Muchas de las amiditas modificadas son menos estables y no acoplan de forma tan eficiente como las bases no modificadas (a pesar de que pueden usarse procedimientos de acoplamiento más largos, por lo tanto las secuencias incorrectas son más abundantes que en la síntesis normal. En consecuencia, la mayoría de los oligos modificados deberían ser purificados por HPLC para eliminar estas secuencias incorrectas. El rendimiento se reduce como consecuencia de la purificación. El producto final, aunque con un menor rendimiento, es mucho más puro y se asegura que el producto entregado tiene al 100 % modificado.
11. ¿Tiene mi oligo un grupo Fosfato en el extremo 5’?
Salvo que se solicite, los oligos se sintetizan sin ningún fosfato en 3'o 5'.Está disponible como una modificación adicional.
12. ¿Cómo son los pellets de oligonucleótidos?
Hay un grado normal de variación en la apariencia de los pellets secos de oligonucleótidos suministrados. Variación en apariencia per se no indica un defecto de calidad. En general, la apariencia puede variar de polvo a hialoidea. El color de los pellets de oligos no modificados puede variar de transparente a blanquecino y amarillento a bronceado. Los pellets de oligonucleótidos marcados son de color de acuerdo con el tinte que lleven.
13. ¿En qué resuspendo mi oligo y que concentración debería hacer?
El agua purificada, el TE o cualquier tampón biológico son aceptables como diluyentes. El volumen de diluyente recomendado es de 100ml - 1 ml, la concentración en función de la aplicación que se utiliza y el rendimiento del producto resultante. Concentración estándar para PCR es de 0,1 mM.
14. ¿Cómo es mi oligo de estable una vez resuspendido?
Si se utiliza diluyente estéril para resuspender el oligo, será estable a 20 ° C durante varios días a semanas, si se mantiene a 4 ° C aproximadamente un mes. Si se almacena congelado a -20 ° C o -70 ° C, se mantendrá estable durante varios meses, incluso años. Se debe evitar reiteradas congelación-descongelación, ya que desnaturaliza el oligo.
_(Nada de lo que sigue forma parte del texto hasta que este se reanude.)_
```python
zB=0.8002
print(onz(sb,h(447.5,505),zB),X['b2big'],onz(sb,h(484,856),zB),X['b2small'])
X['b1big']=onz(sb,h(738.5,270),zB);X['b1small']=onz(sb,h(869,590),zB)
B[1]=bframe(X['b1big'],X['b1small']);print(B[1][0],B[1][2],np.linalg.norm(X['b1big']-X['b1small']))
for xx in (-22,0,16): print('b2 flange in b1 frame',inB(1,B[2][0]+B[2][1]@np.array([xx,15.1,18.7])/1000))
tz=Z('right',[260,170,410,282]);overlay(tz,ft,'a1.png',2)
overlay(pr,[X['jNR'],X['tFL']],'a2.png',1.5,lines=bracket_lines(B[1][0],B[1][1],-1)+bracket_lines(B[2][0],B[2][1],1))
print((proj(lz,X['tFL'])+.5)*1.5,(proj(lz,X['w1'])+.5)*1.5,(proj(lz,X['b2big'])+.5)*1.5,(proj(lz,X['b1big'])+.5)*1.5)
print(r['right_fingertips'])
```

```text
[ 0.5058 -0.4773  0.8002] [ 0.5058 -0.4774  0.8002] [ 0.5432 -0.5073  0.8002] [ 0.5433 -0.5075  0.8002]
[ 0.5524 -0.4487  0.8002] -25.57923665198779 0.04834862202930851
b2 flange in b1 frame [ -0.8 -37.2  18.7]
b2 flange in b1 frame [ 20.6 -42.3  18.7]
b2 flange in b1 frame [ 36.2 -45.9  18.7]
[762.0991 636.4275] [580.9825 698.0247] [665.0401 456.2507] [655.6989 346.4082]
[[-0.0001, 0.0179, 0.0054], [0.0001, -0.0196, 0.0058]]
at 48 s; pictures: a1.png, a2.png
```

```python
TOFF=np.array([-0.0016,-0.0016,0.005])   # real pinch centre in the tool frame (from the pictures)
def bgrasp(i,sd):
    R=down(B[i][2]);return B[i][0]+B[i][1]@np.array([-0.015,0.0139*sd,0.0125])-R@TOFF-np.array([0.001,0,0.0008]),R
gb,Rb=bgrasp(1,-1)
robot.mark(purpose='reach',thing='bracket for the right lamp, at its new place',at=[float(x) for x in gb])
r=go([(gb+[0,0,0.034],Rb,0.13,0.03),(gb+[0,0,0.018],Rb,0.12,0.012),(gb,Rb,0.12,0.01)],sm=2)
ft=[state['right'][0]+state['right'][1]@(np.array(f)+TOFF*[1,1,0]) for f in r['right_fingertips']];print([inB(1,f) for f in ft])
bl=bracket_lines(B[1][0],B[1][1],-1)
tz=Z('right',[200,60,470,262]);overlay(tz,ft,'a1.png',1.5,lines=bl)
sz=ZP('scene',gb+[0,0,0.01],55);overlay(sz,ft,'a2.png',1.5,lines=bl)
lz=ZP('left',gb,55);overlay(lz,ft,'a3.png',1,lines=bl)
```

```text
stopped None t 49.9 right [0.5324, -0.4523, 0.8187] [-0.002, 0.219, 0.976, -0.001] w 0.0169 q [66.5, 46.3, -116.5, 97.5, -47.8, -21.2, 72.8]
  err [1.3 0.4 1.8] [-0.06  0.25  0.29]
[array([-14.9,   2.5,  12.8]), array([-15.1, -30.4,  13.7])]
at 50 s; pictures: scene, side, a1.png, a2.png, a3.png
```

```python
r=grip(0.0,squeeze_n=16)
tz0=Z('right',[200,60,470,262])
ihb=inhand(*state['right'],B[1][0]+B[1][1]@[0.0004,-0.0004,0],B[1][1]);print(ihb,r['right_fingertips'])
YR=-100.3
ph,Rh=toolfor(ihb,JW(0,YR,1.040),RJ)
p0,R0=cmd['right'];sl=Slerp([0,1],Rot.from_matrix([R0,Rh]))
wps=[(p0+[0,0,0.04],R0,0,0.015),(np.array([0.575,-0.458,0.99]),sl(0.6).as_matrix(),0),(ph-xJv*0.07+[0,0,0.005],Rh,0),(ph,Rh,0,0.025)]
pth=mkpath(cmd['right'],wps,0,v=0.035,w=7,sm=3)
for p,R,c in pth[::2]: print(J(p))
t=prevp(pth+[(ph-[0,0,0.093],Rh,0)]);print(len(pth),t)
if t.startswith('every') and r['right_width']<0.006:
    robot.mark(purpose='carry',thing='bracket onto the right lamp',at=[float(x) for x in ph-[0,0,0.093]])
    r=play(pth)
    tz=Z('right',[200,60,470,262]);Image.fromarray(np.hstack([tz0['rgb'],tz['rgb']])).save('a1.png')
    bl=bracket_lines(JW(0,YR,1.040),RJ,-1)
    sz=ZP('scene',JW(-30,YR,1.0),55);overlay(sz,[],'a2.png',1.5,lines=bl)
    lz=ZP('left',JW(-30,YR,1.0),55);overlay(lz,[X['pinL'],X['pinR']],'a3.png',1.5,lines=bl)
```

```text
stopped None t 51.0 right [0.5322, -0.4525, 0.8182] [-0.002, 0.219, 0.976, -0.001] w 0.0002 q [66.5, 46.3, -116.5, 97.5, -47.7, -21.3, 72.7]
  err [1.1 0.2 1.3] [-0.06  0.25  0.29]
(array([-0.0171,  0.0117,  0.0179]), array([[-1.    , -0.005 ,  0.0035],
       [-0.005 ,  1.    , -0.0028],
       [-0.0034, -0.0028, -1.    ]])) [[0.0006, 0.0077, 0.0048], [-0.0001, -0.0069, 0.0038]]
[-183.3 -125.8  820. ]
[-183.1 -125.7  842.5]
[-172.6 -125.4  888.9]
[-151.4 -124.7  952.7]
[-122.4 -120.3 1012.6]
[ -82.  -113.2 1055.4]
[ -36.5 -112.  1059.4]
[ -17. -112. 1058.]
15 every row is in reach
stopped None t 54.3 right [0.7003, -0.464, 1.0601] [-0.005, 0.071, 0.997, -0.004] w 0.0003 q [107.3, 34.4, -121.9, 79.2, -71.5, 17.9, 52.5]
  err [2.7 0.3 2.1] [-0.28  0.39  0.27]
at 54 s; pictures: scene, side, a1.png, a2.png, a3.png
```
Evite el uso de agua destilada, ya que la solución puede llegar a un pH de 4.5.
Para oligonucleótidos modificados - especialmente para oligos con fluoroforos – además de los consejos anteriores también se debe minimizar la exposición a la luz.
15. ¿Qué documentación recibiré con mis oligos?.
La etiqueta en el tubo del oligo muestra información básica como el nombre de oligo, nombre de la persona que lo pidió, secuencia del oligo incluyendo modificaciones, oligo ID, cantidad de ADN ( OD260 ) , Tm , y el peso molecular.
Además usted recibirá una hoja de datos técnicos que contiene información más detallada sobre las propiedades físico- químicas del oligo, como la composición de bases, contenido en GC, escala de síntesis, el grado de purificación, control de calidad y estado del envío. Si se ha pedido la purificación HPLC también recibirá una copia impresa del cromatograma preparativo.
Si bien, todos y cada oligo pasan por MALDI o ESI-ToF antes de enviarlos, la documentación solamente se proporcionará si se solicita en el momento de la realización del pedido. Se pueden aplicar cargos adicionales. La siguiente terminología se utiliza para diferenciar entre las opciones de control de calidad que se ofrecen, incluyendo la cobertura respectiva documentación en nuestros formularios de pedido y en el apoyo a los documentos entregados con los productos:
Mass Check
El control de calidad estándar que se hace a cada oligo. Sin documentación impresa/pdf proporcionado. Gratis.
MALDI-ToF
Solo se hace bajo pedido. Se aplican cargos adicionales.
ESI-ToF
Solo se hace bajo pedido. Se aplican cargos adicionales.
Mass Check + Analytical HPLC
Solo se hace bajo pedido. Se aplican cargos adicionales.